Documentation is still in its infancy. Please check out the tutorials for a first glance at the package's capabilities. If you're in a hurry, you can try the self-contained examples below.
using Pkg
Pkg.add("Flight")Automated turning climb under constant wind conditions:
using Flight
#1. Set up simulation
#custom fly-by-wire Cessna172 variant with default environment
world = SimpleWorld(; aircraft = Cessna172Xv2()) |> Model
sim = Simulation(world; t_end = 600)
#initialize using default trim conditions
init!(sim, C172.TrimParameters())
#3. Set wind conditions
world.atmosphere.wind.u.N = 1.0 #1 m/s North
world.atmosphere.wind.u.E = 0.5 #0.5 m/s East
#3. Configure autopilot for turning climb
#extract control laws submodel
ctl = world.aircraft.avionics.ctl
#set longitudinal control laws to track airspeed and climb rate
ctl.lon.u.mode_req = C172XControl.ModeControlLon.EAS_clm
#set lateral control laws to track bank angle and sideslip angle
ctl.lat.u.mode_req = C172XControl.ModeControlLat.φ_β
#set climb rate reference to 2.0 m/s, keep trim airspeed
ctl.lon.u.clm_ref = 2.0
#set bank angle reference to 30 degrees, keep trim sideslip angle
ctl.lat.u.φ_ref = deg2rad(30)
#4. Run Simulation and extract results
run!(sim)
ts = TimeSeries(sim)
#5. Plot 3D trajectory
kin_plots = make_plots(ts.aircraft.vehicle.kinematics; size = (900, 600))

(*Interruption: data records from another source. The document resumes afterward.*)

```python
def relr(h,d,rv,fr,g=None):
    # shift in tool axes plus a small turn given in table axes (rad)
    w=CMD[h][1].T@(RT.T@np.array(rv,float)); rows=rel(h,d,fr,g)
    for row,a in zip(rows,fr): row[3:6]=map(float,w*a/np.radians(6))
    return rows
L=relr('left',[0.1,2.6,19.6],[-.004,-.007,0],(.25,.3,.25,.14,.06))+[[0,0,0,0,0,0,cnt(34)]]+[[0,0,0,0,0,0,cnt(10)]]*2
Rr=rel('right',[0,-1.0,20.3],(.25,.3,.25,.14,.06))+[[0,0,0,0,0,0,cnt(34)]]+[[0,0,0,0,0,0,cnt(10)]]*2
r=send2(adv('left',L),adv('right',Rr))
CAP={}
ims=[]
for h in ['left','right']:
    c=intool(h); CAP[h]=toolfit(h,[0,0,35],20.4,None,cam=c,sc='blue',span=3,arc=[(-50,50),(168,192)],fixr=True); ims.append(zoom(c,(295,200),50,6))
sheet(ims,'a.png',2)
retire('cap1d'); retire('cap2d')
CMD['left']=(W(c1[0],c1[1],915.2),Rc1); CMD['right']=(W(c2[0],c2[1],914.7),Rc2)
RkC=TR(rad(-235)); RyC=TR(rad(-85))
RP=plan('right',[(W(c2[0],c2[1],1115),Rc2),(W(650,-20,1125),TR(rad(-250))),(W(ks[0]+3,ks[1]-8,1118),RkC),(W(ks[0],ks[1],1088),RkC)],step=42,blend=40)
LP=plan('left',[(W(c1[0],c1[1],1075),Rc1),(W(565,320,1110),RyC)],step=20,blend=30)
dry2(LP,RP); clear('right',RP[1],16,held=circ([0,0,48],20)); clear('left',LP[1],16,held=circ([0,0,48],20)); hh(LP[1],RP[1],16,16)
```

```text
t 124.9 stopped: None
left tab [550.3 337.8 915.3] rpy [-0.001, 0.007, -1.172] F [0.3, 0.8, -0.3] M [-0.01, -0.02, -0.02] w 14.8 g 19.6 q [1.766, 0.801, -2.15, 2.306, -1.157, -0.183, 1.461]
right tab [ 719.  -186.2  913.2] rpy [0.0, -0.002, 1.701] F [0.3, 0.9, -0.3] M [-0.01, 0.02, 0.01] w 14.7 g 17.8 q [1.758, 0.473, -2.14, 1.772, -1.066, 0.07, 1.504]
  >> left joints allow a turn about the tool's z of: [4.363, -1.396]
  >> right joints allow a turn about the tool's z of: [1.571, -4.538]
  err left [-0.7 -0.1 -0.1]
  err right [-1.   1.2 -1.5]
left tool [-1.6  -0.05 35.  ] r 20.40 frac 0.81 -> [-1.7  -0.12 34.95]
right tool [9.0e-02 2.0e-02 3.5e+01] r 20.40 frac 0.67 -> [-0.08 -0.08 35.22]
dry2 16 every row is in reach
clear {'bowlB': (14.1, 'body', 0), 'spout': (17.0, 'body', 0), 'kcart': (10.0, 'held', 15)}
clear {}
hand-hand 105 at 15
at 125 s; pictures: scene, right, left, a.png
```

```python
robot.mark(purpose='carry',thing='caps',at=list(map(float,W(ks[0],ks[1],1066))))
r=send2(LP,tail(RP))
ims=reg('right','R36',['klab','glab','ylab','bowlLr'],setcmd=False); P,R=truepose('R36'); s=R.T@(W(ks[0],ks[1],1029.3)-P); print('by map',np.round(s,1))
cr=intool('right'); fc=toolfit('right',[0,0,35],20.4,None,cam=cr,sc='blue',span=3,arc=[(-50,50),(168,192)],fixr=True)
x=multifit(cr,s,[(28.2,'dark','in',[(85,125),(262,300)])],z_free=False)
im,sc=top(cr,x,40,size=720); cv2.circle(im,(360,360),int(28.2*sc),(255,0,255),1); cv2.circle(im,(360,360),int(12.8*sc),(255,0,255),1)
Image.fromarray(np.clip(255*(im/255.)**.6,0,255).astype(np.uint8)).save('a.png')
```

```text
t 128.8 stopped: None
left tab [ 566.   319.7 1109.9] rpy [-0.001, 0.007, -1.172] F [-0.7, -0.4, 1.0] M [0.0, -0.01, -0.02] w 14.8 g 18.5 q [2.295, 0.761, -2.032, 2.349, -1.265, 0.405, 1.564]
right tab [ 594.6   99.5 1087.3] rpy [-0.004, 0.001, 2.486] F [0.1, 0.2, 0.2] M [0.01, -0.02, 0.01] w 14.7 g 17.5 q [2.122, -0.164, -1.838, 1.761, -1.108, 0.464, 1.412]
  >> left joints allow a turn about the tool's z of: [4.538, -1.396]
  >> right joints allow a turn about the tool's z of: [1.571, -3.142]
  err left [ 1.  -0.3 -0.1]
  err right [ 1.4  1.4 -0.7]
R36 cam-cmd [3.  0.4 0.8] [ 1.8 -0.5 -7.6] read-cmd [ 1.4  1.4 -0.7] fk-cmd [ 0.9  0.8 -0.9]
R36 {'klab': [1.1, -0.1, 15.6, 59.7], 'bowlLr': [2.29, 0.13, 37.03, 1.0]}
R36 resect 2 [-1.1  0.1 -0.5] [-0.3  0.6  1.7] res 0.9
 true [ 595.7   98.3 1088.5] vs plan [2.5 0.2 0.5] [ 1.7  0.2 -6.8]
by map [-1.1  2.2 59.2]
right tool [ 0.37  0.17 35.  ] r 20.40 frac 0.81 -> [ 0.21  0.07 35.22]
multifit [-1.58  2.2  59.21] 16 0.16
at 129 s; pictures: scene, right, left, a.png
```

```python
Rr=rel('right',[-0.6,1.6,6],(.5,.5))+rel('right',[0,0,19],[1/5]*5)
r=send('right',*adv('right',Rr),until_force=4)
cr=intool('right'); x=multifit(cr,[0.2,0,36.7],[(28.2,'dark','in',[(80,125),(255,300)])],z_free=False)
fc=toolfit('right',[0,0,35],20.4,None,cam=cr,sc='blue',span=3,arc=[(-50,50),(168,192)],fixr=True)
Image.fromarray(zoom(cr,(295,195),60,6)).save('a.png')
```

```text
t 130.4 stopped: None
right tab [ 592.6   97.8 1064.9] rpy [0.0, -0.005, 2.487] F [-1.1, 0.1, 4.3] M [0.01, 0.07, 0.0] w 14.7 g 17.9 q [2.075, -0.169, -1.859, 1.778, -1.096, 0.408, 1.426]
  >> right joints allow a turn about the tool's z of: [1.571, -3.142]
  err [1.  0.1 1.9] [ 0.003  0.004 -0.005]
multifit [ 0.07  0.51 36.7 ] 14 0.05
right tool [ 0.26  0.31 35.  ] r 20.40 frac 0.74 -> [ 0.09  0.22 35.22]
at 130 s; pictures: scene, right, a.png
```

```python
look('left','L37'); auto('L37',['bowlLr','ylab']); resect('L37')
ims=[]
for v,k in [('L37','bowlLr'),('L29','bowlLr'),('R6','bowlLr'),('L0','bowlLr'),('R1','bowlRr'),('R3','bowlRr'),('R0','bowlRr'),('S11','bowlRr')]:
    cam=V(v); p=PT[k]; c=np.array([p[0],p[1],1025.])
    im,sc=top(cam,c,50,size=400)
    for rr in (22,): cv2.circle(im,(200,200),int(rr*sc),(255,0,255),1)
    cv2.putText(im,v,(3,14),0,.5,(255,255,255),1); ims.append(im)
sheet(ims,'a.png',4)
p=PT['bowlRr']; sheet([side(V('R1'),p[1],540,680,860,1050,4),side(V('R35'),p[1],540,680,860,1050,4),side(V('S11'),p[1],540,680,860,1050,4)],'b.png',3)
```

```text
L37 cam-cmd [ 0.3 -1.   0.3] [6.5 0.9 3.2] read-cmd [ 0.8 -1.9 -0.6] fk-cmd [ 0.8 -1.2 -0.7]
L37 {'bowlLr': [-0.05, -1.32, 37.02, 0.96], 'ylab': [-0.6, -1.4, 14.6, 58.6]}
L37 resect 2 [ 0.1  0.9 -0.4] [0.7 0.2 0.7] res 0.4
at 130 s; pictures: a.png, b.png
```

display(kin_plots[:Ob_t3d])Comparing elevator step response between nonlinear and linearized Cessna172S models:
using Flight
using ControlSystems, RobustAndOptimalControl, Plots, LaTeXStrings
#1. Set up and run nonlinear simulation
#instantiate the aircraft with NED kinematics (required for linearization)
world = SimpleWorld(aircraft = Cessna172Sv0(NED())) |> Model
sim = Simulation(world; t_end = 10)
#define trim conditions and initialize Simulation
trim_params = C172.TrimParameters()
init!(sim, trim_params)
#advance 1 second from trim condition
step!(sim, 1, true)
#apply 10% elevator increment
world.aircraft.vehicle.systems.act.u.elevator += 0.1
#run to completion
run!(sim)
#extract pitch angle TimeSeries from simulation results
ts = TimeSeries(sim)
θ_nonlinear = ts.aircraft.vehicle.kinematics.e_nb.θ
#2. Obtain linear SISO system
#extract aircraft submodel and linearize it around the trim condition
lss = linearize(world.aircraft, trim_params)
#convert to NamedStateSpace
nss = named_ss(lss)
#extract elevator-to-pitch angle SISO system
e2θ = nss[:θ, :elevator]
#3. Compute linear response to elevator step input
#simulate a 0.1 step input applied at t=1
y, t, _, _ = lsim(e2θ, (x, t)->[0.1]*(t>=1), 0:0.01:10)
#get perturbation Δθ around trim condition
Δθ_linear = vec(y)
#retrieve trim θ value from linearized aircraft model
θ_trim = lss.y0[:θ]
#compute total linear θ response
θ_linear = θ_trim .+ Δθ_linear
#4. Compare responses
plot(θ_nonlinear; plot_title = "Pitch Angle", label = "Nonlinear", ylabel=L"$\theta \ (rad)$") |> display
plot!(t, θ_linear; label = "Linear")Flight.jl is licensed under the MIT License. See the LICENSE file for details.